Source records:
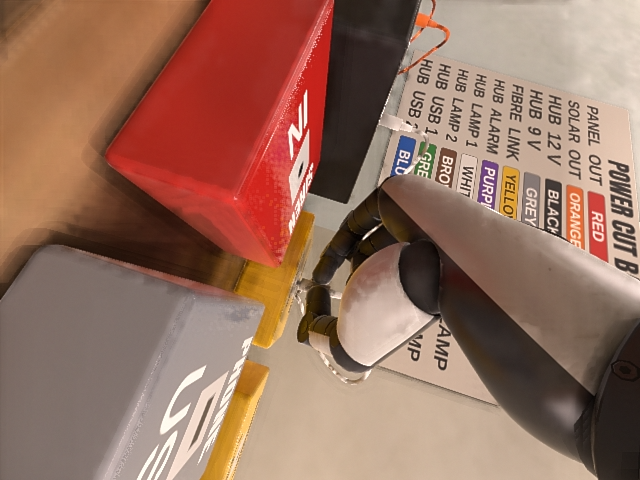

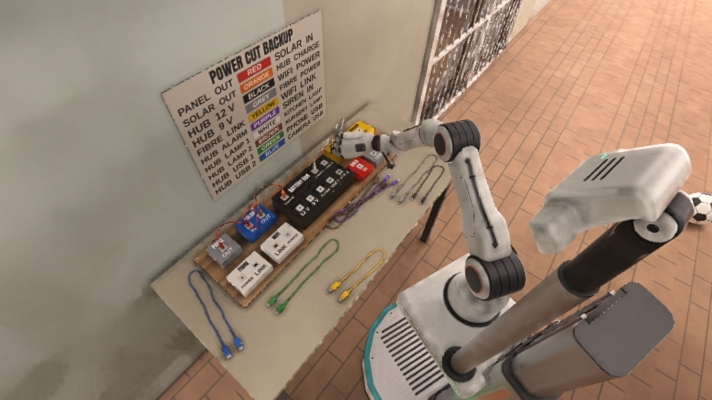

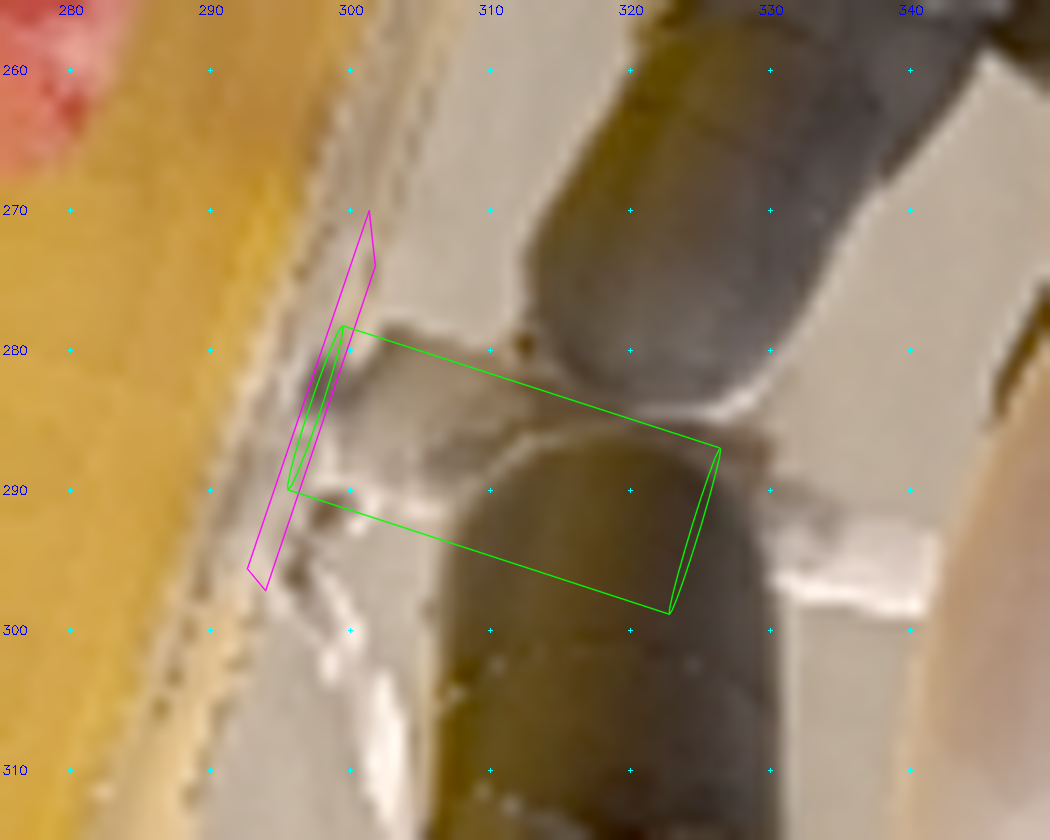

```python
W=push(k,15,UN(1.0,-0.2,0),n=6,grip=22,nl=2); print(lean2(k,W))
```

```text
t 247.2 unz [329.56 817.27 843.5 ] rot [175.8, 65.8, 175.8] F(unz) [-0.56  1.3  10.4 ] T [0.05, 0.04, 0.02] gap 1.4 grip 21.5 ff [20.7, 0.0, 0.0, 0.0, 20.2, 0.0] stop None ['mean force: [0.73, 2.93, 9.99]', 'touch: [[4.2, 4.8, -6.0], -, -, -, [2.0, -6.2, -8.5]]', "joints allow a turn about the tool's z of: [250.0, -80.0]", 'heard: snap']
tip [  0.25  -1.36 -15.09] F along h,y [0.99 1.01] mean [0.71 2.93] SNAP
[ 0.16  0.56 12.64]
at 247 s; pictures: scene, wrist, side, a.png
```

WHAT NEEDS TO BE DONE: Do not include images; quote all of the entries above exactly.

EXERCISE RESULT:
```python
W=push(k,15,UN(1.0,-0.2,0),n=6,grip=22,nl=2); print(lean2(k,W))
```

```text
t 247.2 unz [329.56 817.27 843.5 ] rot [175.8, 65.8, 175.8] F(unz) [-0.56  1.3  10.4 ] T [0.05, 0.04, 0.02] gap 1.4 grip 21.5 ff [20.7, 0.0, 0.0, 0.0, 20.2, 0.0] stop None ['mean force: [0.73, 2.93, 9.99]', 'touch: [[4.2, 4.8, -6.0], -, -, -, [2.0, -6.2, -8.5]]', "joints allow a turn about the tool's z of: [250.0, -80.0]", 'heard: snap']
tip [  0.25  -1.36 -15.09] F along h,y [0.99 1.01] mean [0.71 2.93] SNAP
[ 0.16  0.56 12.64]
at 247 s; pictures: scene, wrist, side, a.png
```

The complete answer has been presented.